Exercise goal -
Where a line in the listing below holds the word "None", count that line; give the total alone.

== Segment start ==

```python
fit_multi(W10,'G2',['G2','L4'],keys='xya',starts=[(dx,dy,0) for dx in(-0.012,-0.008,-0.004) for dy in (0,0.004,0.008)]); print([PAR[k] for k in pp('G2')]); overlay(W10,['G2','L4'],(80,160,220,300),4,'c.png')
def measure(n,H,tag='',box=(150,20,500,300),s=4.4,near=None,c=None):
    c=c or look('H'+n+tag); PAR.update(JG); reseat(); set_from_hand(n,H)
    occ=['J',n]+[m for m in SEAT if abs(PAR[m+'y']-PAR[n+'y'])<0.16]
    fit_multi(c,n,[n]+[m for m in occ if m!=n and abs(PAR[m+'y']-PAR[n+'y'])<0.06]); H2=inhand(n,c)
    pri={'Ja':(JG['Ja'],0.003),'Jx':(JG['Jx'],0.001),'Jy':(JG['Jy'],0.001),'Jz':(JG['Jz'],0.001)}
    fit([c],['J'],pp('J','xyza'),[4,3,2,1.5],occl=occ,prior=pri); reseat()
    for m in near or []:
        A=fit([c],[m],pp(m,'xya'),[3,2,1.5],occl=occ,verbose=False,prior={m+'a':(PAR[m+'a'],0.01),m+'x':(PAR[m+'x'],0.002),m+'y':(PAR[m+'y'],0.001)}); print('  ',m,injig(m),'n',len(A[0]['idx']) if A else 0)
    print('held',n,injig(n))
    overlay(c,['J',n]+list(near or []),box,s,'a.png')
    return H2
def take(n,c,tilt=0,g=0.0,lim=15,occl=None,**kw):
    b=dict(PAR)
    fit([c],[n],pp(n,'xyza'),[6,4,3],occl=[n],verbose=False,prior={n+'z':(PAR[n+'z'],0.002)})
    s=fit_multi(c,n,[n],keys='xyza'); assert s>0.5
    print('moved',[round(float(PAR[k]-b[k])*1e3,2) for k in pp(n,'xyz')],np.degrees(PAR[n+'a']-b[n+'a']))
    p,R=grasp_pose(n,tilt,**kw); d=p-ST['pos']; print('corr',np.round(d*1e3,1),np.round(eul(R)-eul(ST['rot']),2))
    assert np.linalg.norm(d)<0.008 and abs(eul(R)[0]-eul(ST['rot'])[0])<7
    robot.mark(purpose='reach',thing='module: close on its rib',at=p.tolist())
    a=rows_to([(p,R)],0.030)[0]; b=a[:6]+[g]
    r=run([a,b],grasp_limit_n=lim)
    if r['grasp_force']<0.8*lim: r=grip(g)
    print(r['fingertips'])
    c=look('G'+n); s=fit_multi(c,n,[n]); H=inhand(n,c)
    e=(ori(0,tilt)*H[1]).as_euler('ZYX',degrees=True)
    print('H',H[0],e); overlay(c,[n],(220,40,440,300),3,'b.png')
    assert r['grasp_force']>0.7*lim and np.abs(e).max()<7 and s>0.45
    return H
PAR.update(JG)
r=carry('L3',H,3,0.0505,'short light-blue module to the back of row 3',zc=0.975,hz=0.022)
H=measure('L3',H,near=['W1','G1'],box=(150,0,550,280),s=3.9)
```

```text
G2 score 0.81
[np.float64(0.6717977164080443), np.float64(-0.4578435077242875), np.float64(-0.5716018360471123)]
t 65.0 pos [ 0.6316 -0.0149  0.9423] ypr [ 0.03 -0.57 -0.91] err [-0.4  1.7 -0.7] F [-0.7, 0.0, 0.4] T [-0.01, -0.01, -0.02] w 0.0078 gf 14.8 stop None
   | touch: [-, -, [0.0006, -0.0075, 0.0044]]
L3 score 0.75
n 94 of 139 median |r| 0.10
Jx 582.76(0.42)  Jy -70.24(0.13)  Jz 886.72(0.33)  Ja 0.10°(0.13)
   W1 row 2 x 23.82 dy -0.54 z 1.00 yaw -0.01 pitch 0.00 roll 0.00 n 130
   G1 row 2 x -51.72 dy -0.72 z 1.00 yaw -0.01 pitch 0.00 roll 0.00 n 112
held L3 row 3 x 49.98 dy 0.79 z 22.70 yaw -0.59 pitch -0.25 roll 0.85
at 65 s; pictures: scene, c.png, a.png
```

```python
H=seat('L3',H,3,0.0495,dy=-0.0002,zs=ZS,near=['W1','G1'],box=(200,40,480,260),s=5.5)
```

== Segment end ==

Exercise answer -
3